Human hair follicle neogenesis instructed by papilla spheroids. (A) Dermal papilla cells grown in regular flat culture conditions. (B) A dermal papilla spheroid, established after a 30-h hanging drop culture. (C) Haematoxyin/eosin histology of hair-follicle induction in recipient foreskin tissue. (D) A human-specific antibody (green) shows human cells throughout a de novo follicle whereas laminin 5 (red) demarcates the new basement membrane separating the papilla and matrix, and DAPI (blue) marks all cell nuclei. (E) Macroscopic view of unpigmented hair shaft (between arrows) protruding from experimental foreskin tissue 6 wk post grafting. (F) Alkaline phosphatase staining of the newly formed dermal papilla and sheath. (G) Keratin 71 (green) labels inner root sheath whereas Keratin 31 (red) labels the hair cortex of induced hair follicles. (H) Keratin 14 (green) demarcates the outer root sheath whereas Keratin 75 (red) shows the presence of a companion layer in new hair follicles. (I) Within our human skin grafts, we observed mouse CD31 (green) expression, particularly around the de novo follicles in both the areas near the bulge, and the bulb (boxed regions). Basement membrane delineating hair follicle is outlined with white dashes. (J) Image showing laser-captured tissue and subsequent gel images of microsatellite marker analysis demonstrates that donor spheres share a molecular fingerprint with hair follicles in recipient tissue. d, donor spheres; h, dermal papilla in novel hair induction assay; r, recipient tissue. (Scale bars: 100 µm.)

Fig. 4.

Restoration of in vivo signature by reassembly of dermal papilla cells into spheroids. (A) Dendrogram of an unsupervised hierarchical cluster performed on global profiles of intact papillae (blue), cells in culture (green), and dermal spheroids (red). Arrays are identified by patient age. (B) Bar chart comparing similarity of intact papilla with p3 cells, or p3 spheroids, plotted as Pearson’s correlation coefficients. Individual samples are identified by age of tissue donor (37, 32, 34 y). (C) Profile plot comparing intact papillae (F), cells at p3, and spheroids (S) shows that 22% of transcripts differentially regulated between intact papillae and cells at p3 were restored by reassembly into spheroids. (D) GEDI global analysis among microarrays of fresh papillae, cells in culture (p0, p1, p3, p5), and spheroids.
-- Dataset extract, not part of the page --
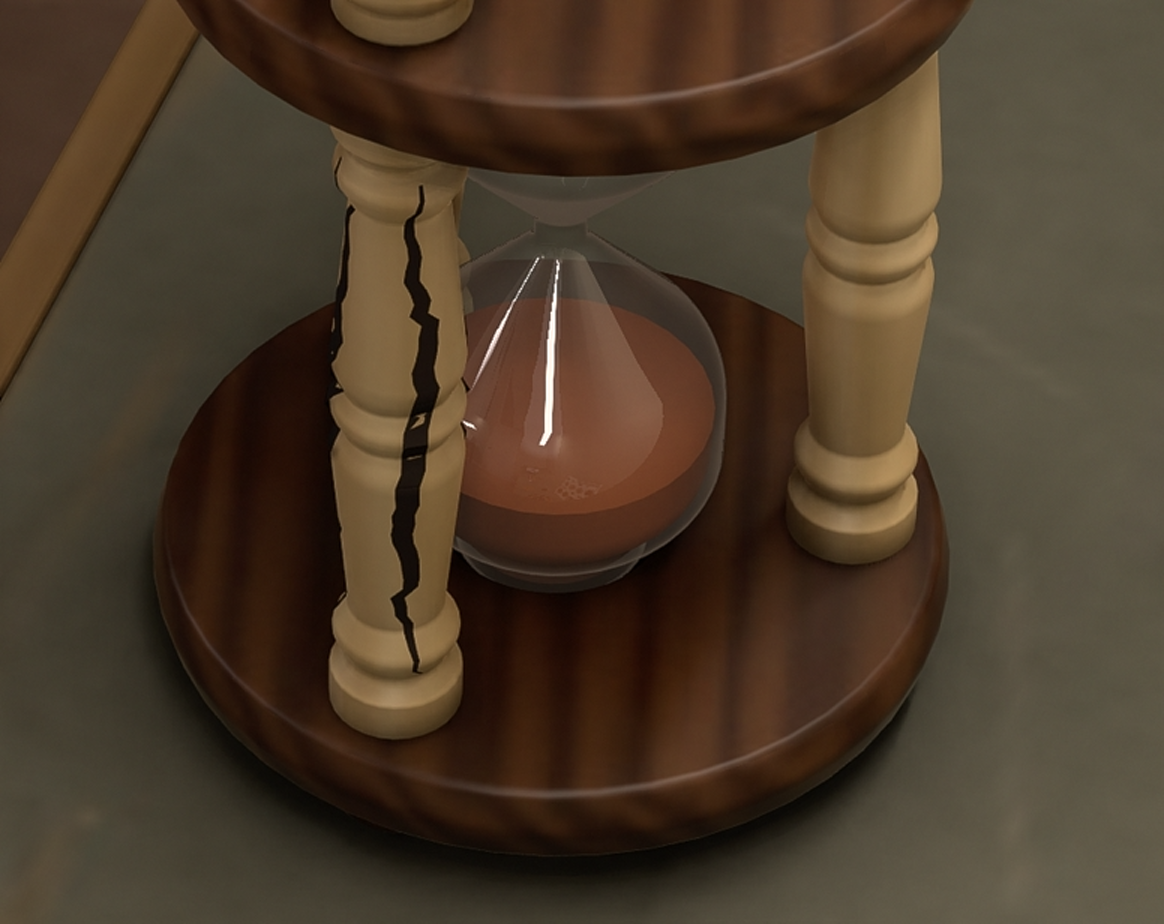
Expression values of each probe set, for each sample, were input into a 25 × 26 node grid, whereby changing expression patterns within intact dermal papillae can be assessed as a genome-wide response to growth in culture. (E) GEDI analysis revealed four territories of interest (T1–T4), in which the dynamics of expression changes among samples were of particular interest. (F) Network presentation of transcription factors (yellow nodes) with significant enrichment of genes in territories 1 + 3, or in territories 2 + 4 (G). Red nodes denote territories 1 and 2 in their respective regulons, and blue nodes denote territories 3 and 4. Several transcription factors were detected; however, the transcription factor FLI1 was identified as a regulator unique to the biomarker panel of both territories 1 and 3 and a significantly larger portion of the territory genes than other candidates. In analyzing territories 2 + 4, several significant master regulators were identified with comparable effect sizes, and are indicated within the figure.